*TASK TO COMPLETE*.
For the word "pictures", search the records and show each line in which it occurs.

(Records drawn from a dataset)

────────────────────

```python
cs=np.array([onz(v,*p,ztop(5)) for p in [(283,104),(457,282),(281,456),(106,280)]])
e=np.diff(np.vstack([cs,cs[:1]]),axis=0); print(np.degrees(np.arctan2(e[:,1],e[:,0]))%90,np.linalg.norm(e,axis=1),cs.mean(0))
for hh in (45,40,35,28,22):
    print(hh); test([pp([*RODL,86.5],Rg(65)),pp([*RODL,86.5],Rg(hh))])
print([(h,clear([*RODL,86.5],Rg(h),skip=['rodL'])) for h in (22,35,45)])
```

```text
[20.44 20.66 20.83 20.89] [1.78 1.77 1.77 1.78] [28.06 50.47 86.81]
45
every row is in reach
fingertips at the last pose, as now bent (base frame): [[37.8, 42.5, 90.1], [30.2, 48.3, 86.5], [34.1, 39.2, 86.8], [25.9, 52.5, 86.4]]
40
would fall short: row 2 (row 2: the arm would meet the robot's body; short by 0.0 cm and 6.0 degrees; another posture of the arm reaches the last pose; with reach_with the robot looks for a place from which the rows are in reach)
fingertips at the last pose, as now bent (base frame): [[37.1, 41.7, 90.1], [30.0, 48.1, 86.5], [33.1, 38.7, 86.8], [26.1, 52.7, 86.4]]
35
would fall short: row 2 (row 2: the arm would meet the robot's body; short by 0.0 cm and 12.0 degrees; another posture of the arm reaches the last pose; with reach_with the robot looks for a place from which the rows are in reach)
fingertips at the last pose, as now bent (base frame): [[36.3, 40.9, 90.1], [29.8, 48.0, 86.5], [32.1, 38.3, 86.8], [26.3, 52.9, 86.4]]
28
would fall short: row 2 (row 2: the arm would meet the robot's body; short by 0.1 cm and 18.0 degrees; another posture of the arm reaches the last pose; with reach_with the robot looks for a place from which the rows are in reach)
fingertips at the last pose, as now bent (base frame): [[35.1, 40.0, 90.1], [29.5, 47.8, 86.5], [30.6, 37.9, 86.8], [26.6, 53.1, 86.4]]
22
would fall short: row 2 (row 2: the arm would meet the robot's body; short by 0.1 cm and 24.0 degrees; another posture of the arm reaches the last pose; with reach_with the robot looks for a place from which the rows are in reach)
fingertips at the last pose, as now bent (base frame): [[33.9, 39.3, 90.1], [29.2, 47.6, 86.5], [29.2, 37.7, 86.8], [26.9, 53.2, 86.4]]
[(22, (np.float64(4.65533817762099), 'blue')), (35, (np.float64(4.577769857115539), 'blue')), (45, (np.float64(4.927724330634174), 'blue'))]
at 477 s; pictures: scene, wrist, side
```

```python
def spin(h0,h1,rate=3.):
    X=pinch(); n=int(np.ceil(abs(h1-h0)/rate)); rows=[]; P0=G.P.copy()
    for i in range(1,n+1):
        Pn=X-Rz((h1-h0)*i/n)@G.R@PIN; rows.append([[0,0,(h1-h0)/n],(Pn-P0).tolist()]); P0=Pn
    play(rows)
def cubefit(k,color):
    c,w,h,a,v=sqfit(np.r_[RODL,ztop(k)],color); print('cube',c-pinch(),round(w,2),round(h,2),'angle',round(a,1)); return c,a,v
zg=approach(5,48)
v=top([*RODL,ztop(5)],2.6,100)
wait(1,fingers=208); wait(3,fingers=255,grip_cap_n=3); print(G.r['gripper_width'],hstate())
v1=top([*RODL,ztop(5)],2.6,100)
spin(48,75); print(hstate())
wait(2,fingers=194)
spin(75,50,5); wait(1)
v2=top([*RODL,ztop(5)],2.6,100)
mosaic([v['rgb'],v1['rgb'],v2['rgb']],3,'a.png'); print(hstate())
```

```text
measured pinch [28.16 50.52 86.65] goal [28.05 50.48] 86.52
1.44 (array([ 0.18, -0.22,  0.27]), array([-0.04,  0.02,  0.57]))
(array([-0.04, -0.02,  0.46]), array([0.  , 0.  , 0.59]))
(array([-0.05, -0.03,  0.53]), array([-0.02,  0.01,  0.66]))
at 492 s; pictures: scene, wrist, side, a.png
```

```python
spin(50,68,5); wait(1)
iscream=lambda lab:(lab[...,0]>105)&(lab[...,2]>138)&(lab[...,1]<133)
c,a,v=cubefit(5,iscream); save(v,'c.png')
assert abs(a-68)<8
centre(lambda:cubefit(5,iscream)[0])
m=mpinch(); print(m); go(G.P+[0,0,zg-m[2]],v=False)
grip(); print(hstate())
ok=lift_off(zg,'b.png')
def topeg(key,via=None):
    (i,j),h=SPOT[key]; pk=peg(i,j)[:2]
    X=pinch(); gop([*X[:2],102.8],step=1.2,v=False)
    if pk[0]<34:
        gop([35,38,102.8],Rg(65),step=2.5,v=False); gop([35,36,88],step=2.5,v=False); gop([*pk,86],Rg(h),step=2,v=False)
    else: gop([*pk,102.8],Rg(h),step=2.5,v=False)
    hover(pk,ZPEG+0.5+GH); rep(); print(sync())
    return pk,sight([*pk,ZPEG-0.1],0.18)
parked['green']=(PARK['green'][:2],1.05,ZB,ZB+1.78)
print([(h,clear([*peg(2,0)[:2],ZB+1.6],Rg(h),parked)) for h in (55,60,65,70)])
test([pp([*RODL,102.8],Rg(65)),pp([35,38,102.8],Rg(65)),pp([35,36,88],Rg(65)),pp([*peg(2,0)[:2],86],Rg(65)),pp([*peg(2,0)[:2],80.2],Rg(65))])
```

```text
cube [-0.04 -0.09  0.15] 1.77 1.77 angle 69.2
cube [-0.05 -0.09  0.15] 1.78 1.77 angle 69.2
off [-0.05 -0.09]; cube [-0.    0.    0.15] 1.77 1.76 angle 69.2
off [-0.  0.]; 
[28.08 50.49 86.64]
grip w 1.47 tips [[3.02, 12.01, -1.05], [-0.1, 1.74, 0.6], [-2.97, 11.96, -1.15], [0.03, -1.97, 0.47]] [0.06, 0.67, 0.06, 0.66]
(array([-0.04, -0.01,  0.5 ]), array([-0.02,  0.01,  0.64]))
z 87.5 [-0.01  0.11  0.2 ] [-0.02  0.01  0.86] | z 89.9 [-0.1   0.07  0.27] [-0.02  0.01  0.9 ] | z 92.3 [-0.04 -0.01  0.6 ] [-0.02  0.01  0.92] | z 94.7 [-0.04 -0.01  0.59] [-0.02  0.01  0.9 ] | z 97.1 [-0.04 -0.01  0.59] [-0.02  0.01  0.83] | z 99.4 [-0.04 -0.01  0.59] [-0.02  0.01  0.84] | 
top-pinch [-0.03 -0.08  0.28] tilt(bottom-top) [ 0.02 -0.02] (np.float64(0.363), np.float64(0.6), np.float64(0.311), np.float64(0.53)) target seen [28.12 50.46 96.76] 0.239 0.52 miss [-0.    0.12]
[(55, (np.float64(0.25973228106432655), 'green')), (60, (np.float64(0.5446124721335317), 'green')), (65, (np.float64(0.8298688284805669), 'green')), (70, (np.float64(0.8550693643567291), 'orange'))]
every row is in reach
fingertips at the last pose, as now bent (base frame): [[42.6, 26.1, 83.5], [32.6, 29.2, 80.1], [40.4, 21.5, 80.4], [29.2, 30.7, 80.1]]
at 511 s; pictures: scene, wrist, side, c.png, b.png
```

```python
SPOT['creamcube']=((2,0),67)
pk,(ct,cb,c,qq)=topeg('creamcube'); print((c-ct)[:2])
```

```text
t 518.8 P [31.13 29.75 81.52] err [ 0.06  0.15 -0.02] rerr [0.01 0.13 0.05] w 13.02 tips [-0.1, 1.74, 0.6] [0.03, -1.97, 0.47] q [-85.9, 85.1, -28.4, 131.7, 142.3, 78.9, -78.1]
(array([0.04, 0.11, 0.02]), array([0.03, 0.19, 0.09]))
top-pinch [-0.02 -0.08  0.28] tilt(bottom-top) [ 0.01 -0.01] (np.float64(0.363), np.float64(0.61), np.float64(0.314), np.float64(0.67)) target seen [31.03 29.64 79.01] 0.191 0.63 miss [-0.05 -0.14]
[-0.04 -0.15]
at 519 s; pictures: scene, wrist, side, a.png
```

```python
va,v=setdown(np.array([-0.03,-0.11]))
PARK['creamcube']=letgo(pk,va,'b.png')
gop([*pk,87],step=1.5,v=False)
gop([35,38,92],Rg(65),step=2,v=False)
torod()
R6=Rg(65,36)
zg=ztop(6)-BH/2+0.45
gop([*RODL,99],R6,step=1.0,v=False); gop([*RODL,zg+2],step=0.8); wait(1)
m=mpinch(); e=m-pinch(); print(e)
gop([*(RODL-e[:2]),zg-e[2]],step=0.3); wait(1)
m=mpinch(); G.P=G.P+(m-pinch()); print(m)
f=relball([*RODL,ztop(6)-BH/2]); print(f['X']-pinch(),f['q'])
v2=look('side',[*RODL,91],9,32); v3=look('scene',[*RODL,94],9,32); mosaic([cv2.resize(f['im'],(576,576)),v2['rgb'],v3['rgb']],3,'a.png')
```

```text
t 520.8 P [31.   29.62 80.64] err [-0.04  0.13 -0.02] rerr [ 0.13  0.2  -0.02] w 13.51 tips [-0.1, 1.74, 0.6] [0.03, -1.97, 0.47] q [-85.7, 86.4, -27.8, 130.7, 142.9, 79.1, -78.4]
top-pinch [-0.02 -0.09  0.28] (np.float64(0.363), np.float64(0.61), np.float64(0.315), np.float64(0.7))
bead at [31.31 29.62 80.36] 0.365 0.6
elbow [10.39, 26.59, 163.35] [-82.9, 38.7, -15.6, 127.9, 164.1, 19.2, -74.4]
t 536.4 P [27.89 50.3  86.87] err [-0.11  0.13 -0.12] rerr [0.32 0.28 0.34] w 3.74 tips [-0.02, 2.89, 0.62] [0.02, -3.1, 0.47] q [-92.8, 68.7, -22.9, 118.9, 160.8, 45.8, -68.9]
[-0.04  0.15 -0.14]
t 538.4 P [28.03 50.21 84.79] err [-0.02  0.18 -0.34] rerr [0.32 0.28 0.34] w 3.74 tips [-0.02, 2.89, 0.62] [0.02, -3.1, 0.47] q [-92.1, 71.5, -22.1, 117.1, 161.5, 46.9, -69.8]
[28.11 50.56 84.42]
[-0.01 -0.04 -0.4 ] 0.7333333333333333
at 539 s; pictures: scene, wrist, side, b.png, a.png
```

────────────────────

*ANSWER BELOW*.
at 477 s; pictures: scene, wrist, side
at 492 s; pictures: scene, wrist, side, a.png
at 511 s; pictures: scene, wrist, side, c.png, b.png
at 519 s; pictures: scene, wrist, side, a.png
at 539 s; pictures: scene, wrist, side, b.png, a.png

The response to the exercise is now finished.